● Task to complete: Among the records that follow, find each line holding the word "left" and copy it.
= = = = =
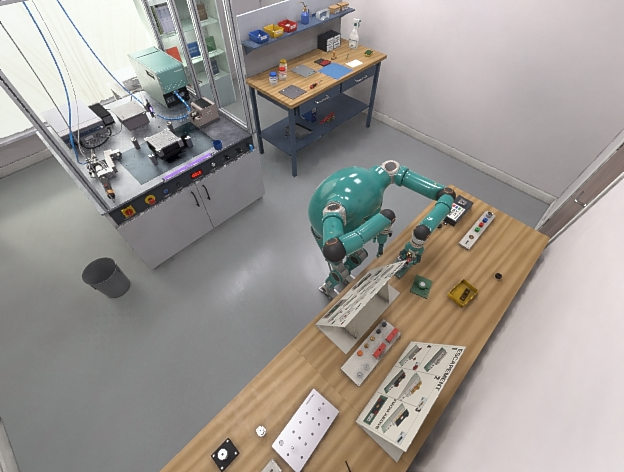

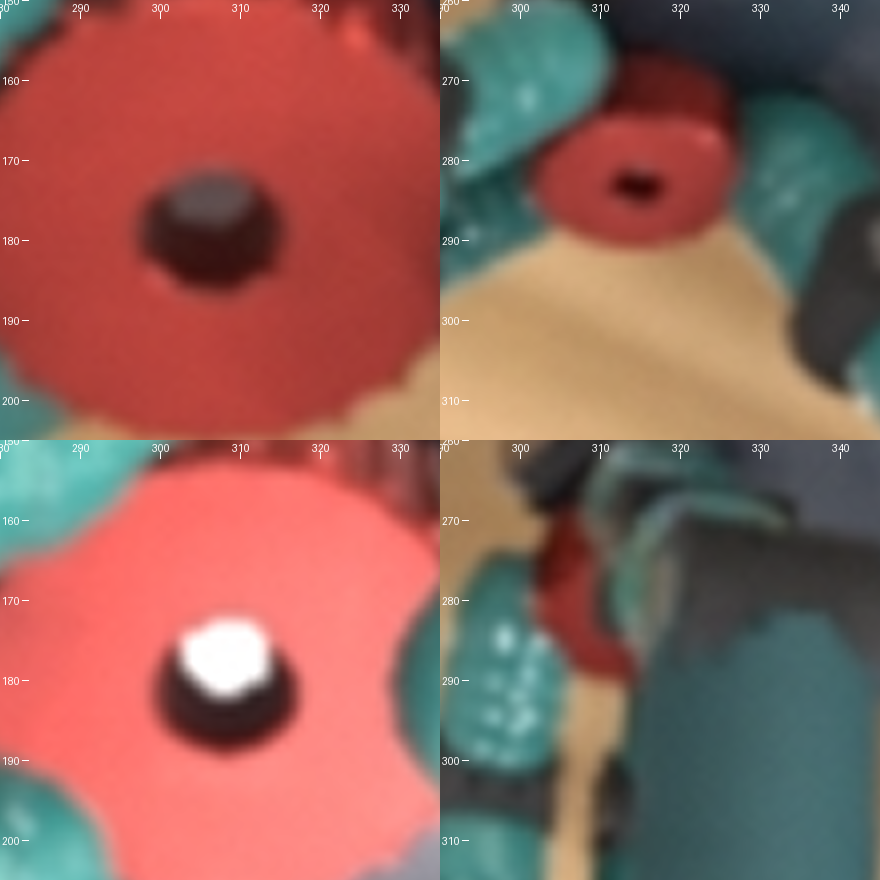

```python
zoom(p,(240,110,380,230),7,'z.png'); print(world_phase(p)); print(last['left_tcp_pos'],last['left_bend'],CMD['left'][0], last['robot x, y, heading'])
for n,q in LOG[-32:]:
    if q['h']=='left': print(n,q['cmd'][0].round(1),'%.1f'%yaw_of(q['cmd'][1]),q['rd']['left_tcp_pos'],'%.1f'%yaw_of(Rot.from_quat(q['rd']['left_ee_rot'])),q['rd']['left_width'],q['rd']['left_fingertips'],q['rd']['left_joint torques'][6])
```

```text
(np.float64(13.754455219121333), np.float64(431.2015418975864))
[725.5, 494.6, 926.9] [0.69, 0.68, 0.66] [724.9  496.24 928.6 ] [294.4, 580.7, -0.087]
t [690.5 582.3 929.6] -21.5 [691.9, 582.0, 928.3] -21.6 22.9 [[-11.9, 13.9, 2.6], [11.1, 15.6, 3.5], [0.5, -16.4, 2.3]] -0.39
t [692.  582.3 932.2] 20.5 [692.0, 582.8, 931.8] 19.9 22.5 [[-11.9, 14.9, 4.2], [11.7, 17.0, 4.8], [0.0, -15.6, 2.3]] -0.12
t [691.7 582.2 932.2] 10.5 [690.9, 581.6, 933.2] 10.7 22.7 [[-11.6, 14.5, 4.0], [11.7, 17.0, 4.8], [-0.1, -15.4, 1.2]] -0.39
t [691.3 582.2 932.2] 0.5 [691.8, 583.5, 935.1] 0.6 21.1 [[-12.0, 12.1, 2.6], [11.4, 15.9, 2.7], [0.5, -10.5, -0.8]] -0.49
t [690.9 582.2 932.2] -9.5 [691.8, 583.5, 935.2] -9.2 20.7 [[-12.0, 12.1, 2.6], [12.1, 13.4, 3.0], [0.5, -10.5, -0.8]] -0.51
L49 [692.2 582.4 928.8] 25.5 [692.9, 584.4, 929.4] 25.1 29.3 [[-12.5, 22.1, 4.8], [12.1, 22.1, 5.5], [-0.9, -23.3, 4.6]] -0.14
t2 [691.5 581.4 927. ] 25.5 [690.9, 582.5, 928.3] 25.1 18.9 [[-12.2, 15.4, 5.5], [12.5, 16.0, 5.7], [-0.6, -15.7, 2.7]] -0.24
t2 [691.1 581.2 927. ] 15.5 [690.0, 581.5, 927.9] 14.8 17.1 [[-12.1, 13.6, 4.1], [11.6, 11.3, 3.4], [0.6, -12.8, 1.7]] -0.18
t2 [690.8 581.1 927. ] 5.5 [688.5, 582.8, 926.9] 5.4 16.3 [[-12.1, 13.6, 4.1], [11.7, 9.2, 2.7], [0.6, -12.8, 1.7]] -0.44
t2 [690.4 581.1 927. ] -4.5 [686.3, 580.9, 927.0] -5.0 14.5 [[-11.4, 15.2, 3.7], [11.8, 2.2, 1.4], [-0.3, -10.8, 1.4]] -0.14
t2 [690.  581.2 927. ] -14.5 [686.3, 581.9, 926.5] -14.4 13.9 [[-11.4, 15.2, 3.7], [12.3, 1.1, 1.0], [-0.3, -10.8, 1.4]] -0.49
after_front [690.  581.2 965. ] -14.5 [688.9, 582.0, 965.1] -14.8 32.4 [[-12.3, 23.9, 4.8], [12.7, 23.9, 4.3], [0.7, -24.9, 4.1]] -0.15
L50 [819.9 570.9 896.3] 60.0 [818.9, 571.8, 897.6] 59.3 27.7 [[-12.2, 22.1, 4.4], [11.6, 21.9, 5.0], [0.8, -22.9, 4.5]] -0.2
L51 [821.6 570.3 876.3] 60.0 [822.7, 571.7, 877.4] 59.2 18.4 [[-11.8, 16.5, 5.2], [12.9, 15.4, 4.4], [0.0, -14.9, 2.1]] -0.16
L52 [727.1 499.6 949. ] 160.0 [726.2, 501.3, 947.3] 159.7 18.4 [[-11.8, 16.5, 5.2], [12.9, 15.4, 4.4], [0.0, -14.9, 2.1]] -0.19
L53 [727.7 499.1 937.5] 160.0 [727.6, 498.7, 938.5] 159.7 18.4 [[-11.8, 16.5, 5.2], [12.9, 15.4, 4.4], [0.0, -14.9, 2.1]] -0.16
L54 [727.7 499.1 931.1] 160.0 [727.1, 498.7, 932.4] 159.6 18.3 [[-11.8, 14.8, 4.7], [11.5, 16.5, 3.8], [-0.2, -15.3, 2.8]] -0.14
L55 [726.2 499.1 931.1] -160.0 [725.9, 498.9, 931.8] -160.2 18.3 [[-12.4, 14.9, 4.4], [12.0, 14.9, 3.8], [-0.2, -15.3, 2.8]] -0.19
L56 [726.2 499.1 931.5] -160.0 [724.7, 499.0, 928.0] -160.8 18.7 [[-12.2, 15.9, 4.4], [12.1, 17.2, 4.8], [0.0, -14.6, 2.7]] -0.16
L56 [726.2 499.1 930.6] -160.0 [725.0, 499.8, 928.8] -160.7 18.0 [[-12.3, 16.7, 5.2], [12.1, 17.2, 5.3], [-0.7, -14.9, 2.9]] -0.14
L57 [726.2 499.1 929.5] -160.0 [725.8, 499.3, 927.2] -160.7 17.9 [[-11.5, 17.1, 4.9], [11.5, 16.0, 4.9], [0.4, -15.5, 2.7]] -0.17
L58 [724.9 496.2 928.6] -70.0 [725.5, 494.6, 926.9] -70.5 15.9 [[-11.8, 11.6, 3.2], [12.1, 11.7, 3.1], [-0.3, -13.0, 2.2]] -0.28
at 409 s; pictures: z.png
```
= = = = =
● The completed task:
zoom(p,(240,110,380,230),7,'z.png'); print(world_phase(p)); print(last['left_tcp_pos'],last['left_bend'],CMD['left'][0], last['robot x, y, heading'])
    if q['h']=='left': print(n,q['cmd'][0].round(1),'%.1f'%yaw_of(q['cmd'][1]),q['rd']['left_tcp_pos'],'%.1f'%yaw_of(Rot.from_quat(q['rd']['left_ee_rot'])),q['rd']['left_width'],q['rd']['left_fingertips'],q['rd']['left_joint torques'][6])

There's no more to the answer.